On November 4, 1919, the following contract was entered into between defendant and one Swift on the one hand and plaintiff on the other, and a similar contract between defendant and Swift and plaintiff’s brother:

“Lubbock, Texas, Nov. 4, 1919.
“Received of D. G. Sidebottom the sum of $500 in payment of an undivided one-fortieth interest in 100 acres of land out of Survey No. 819, T. E. & L. Co’s Surveys in Shackelford County, Texas, which money is to be deposited in the Citizens National Bank at Lubbock and held by said Bank in escrow until abstract of title showing a good and merchantable title to said 100 acres and deed therefor to some party as trustee for all owners is properly executed and placed in said Bank.
“It being agreed and understood that when said land is purchased the methods of handling, selling or developing same is to be decided by a majority in interest of the owners thereof.
“ C. D. Swift,
“M. E. Sidebottom.”

Immediately after interesting his cousins in the purchase of the land defendant returned to Lubbock, Texas, and ten days later a deed was executed by the owners of the land to defendant. Defendant, however, failed to comply with the terms of his agreement in purchasing the land. Instead of the money being held in the bank in escrow until an abstract of title and deed to the land *518 to some party as trustee liad been executed and placed in tbe bank for the owners, the money was drawn out by the defendant and used to purchase the land and the title was taken in his own name. No abstract of title was ever in the bank but one was delivered to defendant’s attorney, who was also attorney for the other parties interested except plaintiff and his brother and father. This deed to the defendant was executed on November 14, 1919, and was immediately recorded. However, a deed correcting the description of the land was executed to defendant on March 27, 1920, and recorded four days thereafter. The title to the property remained in the defendant until July 17, 1920, when he made a written declaration of trust in favor of the parties interested in the land, including plaintiff and his brother. When the original deed to defendant was made and recorded it was left in the hands of Wilson, the attorney, together with the abstract. Wilson advised that it would be. impracticable to handle the land if the deed showing the forty interests was recorded, so all of the shareholders except the plaintiff and his brother and father directed that the deed be not recorded and that the abstract and both deeds to defendant and the declaration of trust be left with Wilson under' the control of the shareholders whom he represented.

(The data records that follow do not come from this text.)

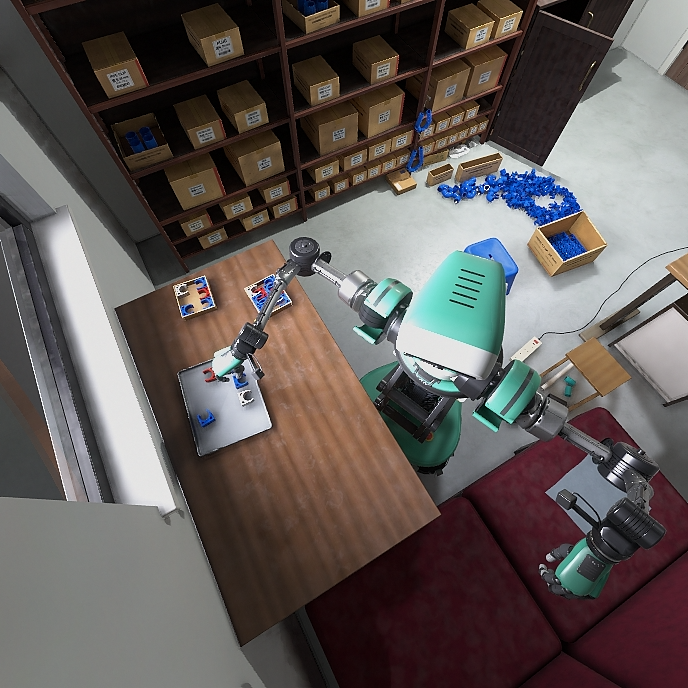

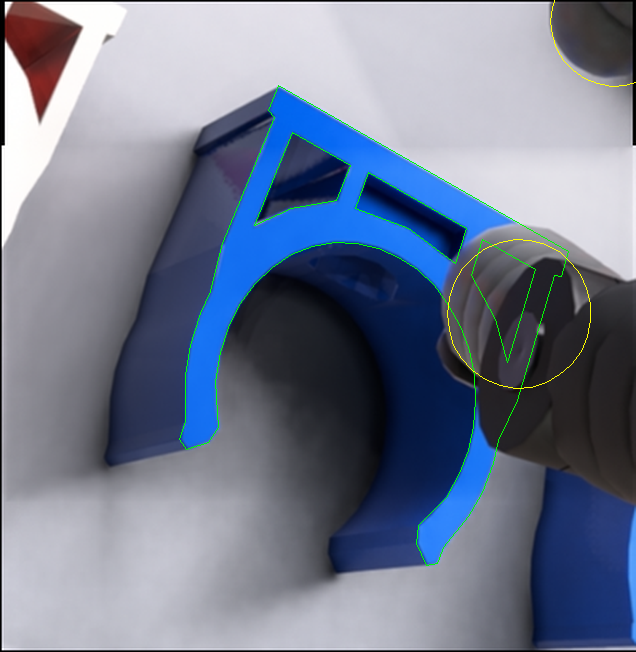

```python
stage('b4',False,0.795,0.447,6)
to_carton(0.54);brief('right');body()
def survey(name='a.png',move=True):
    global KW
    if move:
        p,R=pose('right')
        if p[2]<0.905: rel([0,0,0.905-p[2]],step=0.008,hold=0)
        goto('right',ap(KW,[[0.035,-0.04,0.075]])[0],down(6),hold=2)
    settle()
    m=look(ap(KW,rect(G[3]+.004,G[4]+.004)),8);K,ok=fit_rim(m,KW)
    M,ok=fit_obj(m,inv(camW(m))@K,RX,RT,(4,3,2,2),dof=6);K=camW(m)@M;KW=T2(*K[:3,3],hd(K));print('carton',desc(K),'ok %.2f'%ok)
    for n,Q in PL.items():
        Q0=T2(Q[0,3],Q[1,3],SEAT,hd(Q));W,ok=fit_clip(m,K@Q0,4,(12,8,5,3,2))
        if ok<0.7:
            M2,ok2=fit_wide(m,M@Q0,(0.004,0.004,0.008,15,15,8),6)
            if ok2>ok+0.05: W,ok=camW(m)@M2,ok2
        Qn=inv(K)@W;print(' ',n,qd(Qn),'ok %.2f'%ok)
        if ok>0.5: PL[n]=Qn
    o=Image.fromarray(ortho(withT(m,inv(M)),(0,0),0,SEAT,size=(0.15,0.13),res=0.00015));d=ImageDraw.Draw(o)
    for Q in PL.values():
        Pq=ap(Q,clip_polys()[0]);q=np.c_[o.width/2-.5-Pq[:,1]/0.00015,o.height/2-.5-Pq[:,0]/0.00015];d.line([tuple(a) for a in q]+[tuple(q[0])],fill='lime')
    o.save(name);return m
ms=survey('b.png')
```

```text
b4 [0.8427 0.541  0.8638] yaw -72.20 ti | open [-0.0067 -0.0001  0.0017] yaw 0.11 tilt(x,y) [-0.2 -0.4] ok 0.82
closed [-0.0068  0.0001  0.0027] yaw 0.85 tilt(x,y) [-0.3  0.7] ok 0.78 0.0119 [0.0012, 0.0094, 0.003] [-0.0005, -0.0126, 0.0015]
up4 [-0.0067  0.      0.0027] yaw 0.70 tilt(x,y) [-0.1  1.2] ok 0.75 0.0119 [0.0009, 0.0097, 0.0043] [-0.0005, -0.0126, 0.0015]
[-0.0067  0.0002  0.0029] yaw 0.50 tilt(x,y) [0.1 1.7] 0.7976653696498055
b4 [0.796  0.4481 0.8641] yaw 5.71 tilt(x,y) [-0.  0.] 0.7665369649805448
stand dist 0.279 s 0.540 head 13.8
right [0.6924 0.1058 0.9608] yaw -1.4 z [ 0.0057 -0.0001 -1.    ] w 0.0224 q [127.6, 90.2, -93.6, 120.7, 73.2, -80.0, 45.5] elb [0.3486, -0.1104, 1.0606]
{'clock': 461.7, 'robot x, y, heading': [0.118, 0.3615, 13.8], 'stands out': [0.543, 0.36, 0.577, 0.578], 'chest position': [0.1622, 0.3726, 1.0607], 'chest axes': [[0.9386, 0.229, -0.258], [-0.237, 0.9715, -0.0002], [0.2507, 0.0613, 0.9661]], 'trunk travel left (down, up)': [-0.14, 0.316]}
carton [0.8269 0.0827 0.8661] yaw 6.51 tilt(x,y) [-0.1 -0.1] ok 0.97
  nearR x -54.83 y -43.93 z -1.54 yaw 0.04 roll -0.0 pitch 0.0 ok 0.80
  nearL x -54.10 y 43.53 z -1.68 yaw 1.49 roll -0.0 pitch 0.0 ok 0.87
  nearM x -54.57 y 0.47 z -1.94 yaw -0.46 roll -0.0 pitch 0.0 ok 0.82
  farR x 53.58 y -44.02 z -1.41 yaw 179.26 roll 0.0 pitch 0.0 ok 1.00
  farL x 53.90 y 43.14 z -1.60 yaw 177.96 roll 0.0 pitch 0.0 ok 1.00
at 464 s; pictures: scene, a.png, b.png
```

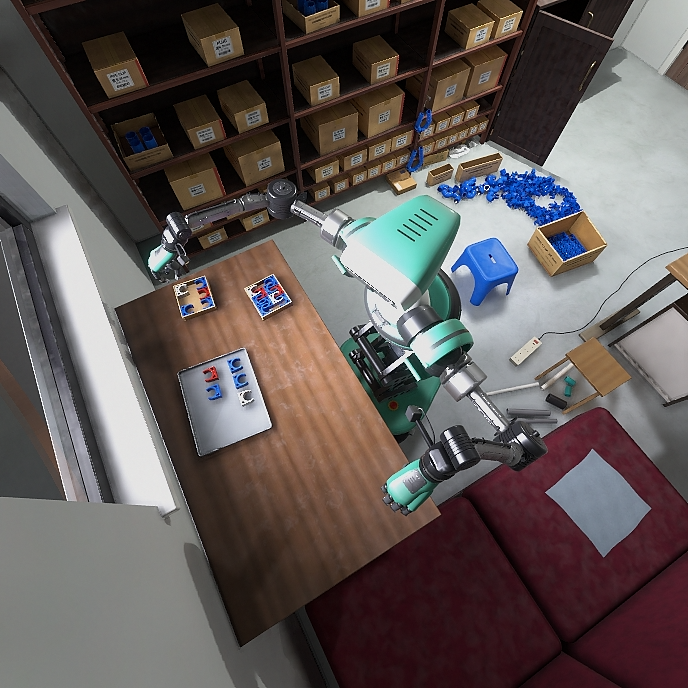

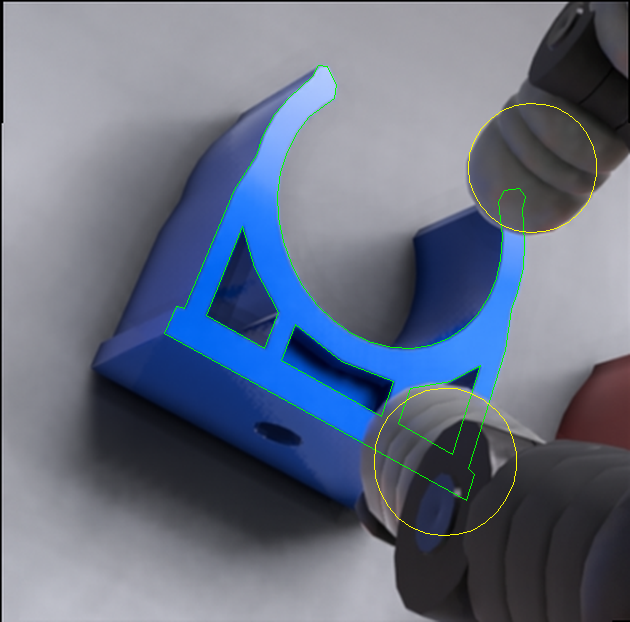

No declaration of trust or abstract was ever delivered to the bank. The abstract that was left with Wilson was certified down to November 20, 1919, and at the time of the trial showed absolute title in defendant. Defendant never notified plaintiff or his brother that he had not carried out his agreement with them, nor did they communicate with defendant with reference- to what he had done. The record fails to show when plaintiff and his brother discovered that defendant did not carry out the terms of his contracts, but, of course, they knew of it when the suit was filed. The abstract of title did not show a good, merchantable title in defendant’s grantor. It purports to show a release of vendor’s lien *519 notes which had been given to one Laura G. H. Torrence. The release purports to be made by her administrator but there is nothing to show thai she was dead and, of course, whether she left a will, or that the appointment of an administrator had been made or that the person purporting to act as such was such in fact.

Shortly before the trial of this case the declaration of trust was sent to Missouri by Wilson to one Tharp with directions that plaintiff be permitted to see it, and it was in court at the time of the trial in the hands of defendant’s attorney who tendered it into court “to be done with as this court says to be, recorded or otherwise.” Defendant testified that he had been ready at all times to record the declaration of trust and place it, the other deeds and the abstract in the bank at Lubbock or any other bank “as a majority of the shareholders might designate.” The court refused a number of offers of proof that defendant made, to which action of the court defendant now complains. The evidence being undisputed, for the purpose of this case we have stated the facts as though the offers of proof had been admitted.

The first count of the petition alleges that plaintiff gave defendant the sum of $500 in payment of an undivided one-fortieth interest in the land under an agreement with the defendant and Swift that the money was to be placed in the bank and held in escrow until an abstract of title to the land should'be obtained and placed in the bank showing a good, merchantable title to the land in some party as trustee for all the owners thereof; that by the terms of the written'agreement, which was filed and marked as an exhibit, “it was provided that said money was to be deposited in said bank at once, and the title acquired in said land and the abstract showing such title deposited in said bank within a reasonable time;” that—

“. . . neither the defendant nor the said C. D. Swift has ever caused the title to said land to be conveyed to any party as trustee for all the owners thereof *520 nor deposited an abstract in said bank as provided in said contract, although a reasonable time for doing so has long since expired; that the defendant has converted said money to his own use, and that plaintiff has been damag’ed thereby in the sum of $500 with interest thereon from the 4th day of November, 1919, at the rate of six per cent per annum. . . .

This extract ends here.